P.A. gear is NOT the place to test a CD. I've even seen an awful lot of bands run a CD through to set the sound for the live gig and when the band starts playing the sound sucks. If you intend for your CD to be played on home stereo's, in cars and computer's then TEST them on home stereo's, in cars and computers. Not on a band's live rig. Ever notice that when you go to a concert, before the show the house P.A. is running a CD or other music QUIETLY?
 
I've got a set of ASP8s, they're very nice. If I want to hear whats really happening way down low I stick on a set of DT770 headphones which go even lower, that doesn't mean I can hear it to balance - just to hear if there's any junk down there. Another way to hear it is to stack a couple of Low-pass filters set to 40Hz and try and hear if there's any junk down there by turning the monitors wayyyy up - also, every time you stack a filter it gives a steeper slope which helps isolate the range.
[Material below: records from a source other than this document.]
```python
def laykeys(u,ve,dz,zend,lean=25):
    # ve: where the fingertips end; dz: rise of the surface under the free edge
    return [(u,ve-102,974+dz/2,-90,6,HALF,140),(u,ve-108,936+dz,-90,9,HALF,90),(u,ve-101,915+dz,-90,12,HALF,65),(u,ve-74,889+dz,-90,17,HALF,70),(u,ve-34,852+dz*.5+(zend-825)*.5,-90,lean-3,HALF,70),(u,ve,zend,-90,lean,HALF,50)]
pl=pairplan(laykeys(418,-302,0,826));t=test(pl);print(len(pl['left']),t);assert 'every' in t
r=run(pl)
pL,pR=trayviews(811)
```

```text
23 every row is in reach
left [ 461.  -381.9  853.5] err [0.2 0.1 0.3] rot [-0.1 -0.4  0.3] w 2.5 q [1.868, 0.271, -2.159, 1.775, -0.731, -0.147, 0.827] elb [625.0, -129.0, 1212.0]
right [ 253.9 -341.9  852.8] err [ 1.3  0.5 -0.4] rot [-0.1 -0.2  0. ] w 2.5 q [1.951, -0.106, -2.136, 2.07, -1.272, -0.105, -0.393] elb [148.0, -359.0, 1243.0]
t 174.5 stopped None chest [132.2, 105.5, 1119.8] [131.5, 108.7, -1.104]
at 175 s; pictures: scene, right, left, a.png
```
But IMO the real way is to grab a spectrum analyzer like Voxengo SPAN and see if there's any junk below 30-40Hz rumblin around, if there is chop it off. Since you have a good test case with the 18" PA make a CD with a 20Hz hipass, 30Hz HP, 40Hz HP, etc till you understand what is going on. If you have a commercial reference track that sounds good see/hear what is happening really low using lowpass/spectrums in you studio... Those folded 18" cabs are killer - in a good way !
 
SouthSIDE Glen said:
I tried holding off, but I have to ask:

how can one expect *anything* played back through four overdriven 18" cabs or thorugh a car stereo with EQ boosted through the roof to sound any good?
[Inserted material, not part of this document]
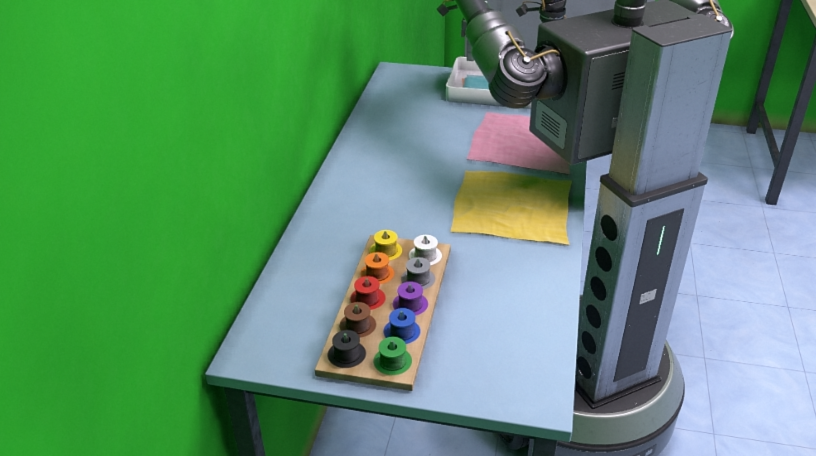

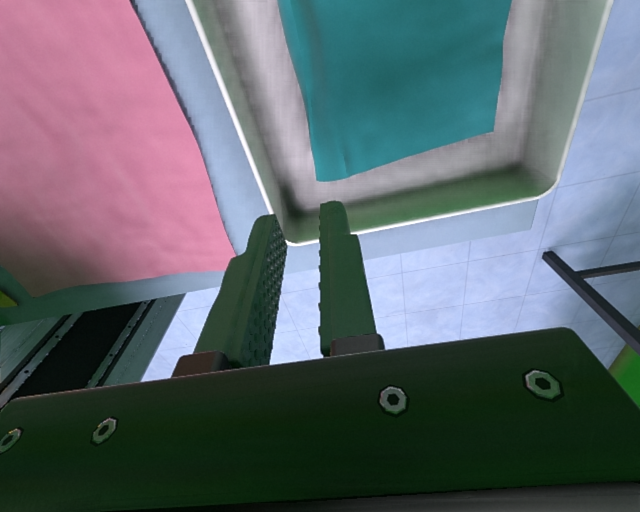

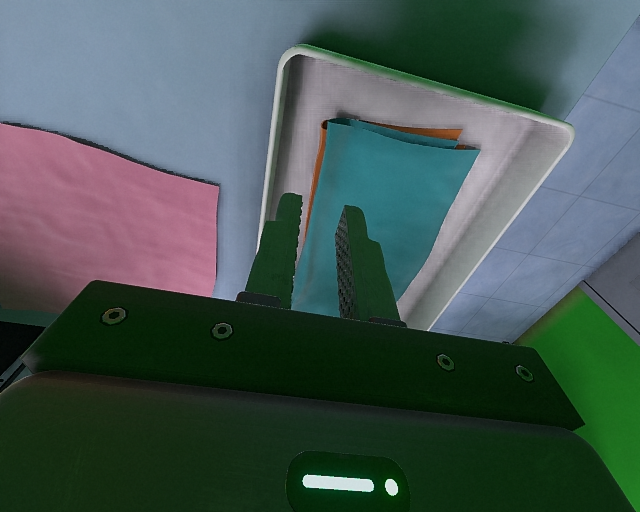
I may not be a head-banger, but come on; you guys are just asking for trouble with those monstrosities of playback systems.

G.


I didn't expect it to sound good. But I didn't expect to hear that weird phasey low end swirly shit either.
 
My point was you can't trust what your'e hearing on such systems. That "phasey swirley lown end sh_t" may not be your recording's problem. You can't tell by playbng back through multiple 18" bass cabs, a setup which can introduce so many of it's own artifacting proglems to the audio that you wouldn't know whether what you're hearing is coming from the source material or from the playback system.

If you've high-passed everything but the kick, take a look at the kick channel between the beats. Is there a lot of low-volume, LF stuff happening there? If so you might want to gate that channel.
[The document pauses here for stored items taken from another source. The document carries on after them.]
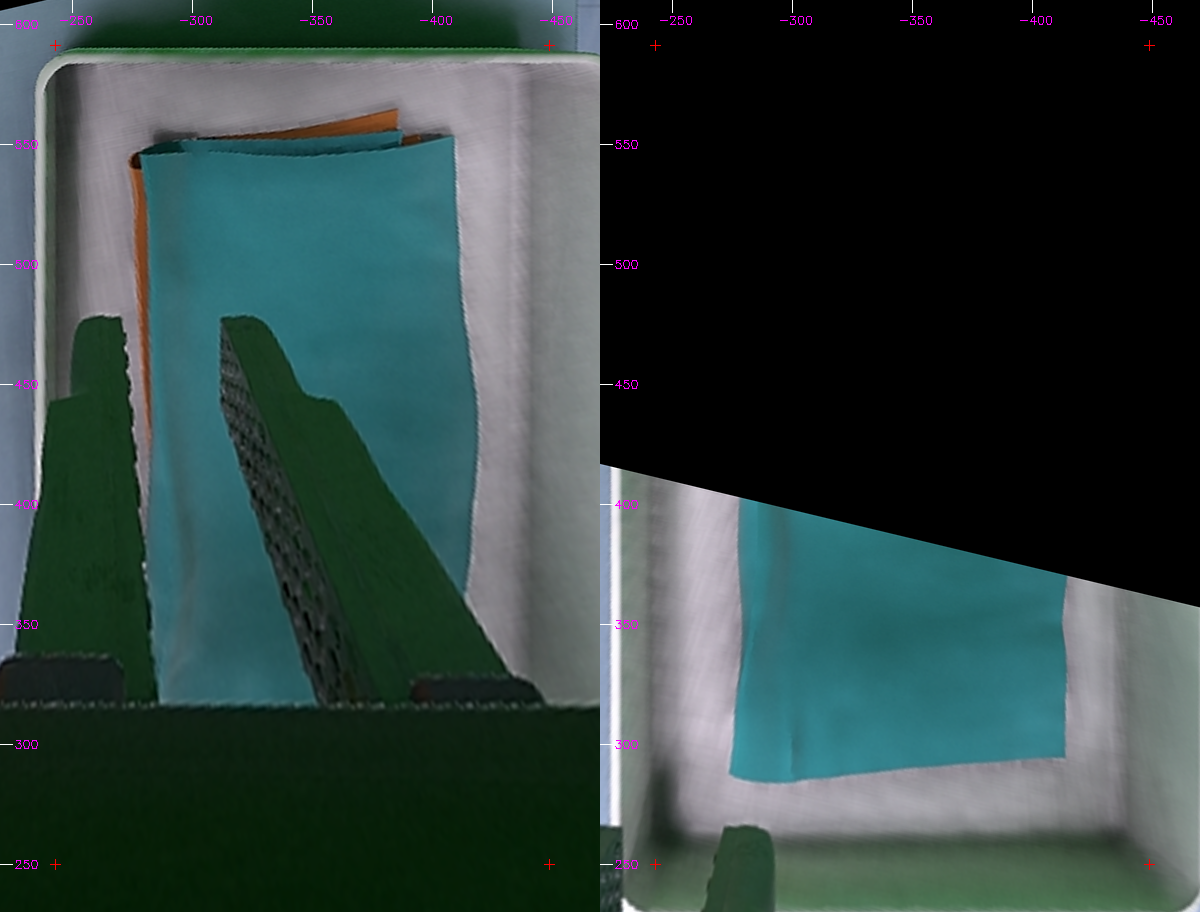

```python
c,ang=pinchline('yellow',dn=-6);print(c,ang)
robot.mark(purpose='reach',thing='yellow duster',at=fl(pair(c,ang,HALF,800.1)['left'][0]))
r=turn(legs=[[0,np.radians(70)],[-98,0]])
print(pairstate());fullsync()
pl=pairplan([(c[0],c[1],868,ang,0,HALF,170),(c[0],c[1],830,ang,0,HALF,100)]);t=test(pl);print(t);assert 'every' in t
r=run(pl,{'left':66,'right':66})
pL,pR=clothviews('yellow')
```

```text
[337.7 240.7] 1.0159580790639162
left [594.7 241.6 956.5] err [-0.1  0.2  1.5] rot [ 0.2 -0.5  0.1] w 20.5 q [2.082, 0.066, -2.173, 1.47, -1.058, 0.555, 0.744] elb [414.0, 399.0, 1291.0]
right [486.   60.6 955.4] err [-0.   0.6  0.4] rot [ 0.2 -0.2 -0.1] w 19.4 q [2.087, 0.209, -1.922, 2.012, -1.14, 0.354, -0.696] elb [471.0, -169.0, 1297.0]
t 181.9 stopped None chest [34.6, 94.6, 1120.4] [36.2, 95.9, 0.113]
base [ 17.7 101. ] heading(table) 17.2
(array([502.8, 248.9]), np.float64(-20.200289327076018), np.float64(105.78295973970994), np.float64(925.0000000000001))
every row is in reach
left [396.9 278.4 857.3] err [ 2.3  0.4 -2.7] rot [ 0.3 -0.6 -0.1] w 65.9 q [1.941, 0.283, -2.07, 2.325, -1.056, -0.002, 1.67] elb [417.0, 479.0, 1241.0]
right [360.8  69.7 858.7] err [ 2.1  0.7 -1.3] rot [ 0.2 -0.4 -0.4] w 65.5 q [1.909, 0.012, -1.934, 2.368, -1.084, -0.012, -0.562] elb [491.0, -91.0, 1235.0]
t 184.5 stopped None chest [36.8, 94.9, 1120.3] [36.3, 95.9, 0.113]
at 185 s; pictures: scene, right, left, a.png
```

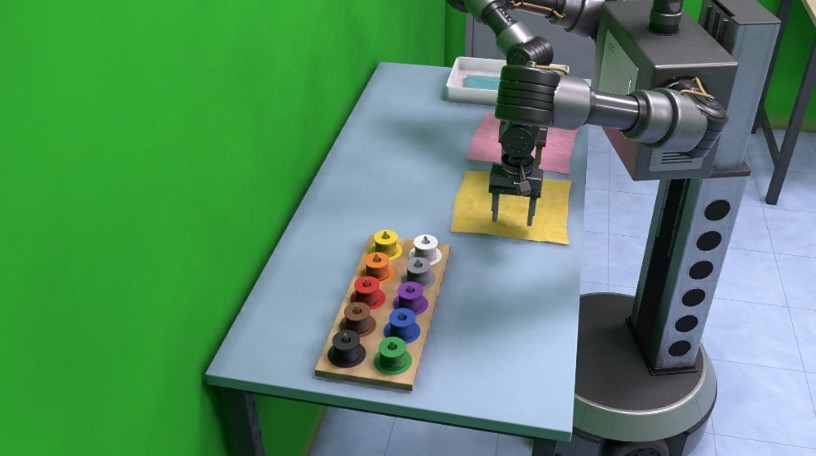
But if you're high-passing everything else and the problem is not on the kick channel, then the problem is that playback system and I wouldn't worry about it otherwise.

G.
 
Some of my favourite CDs sound downright awful through my PA cabs. But the ones which are really spot on, like Dave Matthews Band or Jeff Buckley, sound great anywhere. Guess that doesn't help you other than to say that the phenomenon you've spotted does exist. Sorry! :)
 
It doesn't sound bad anywhere else so I guess I'll assume it's the PA. It's going to get professionally mastered so I hope if there are any real problems they can fix it.
 
you might want to cut your final tracks 2-3 db around 50 hz. nothing wrong with that. or maybe that should be done on the PA end.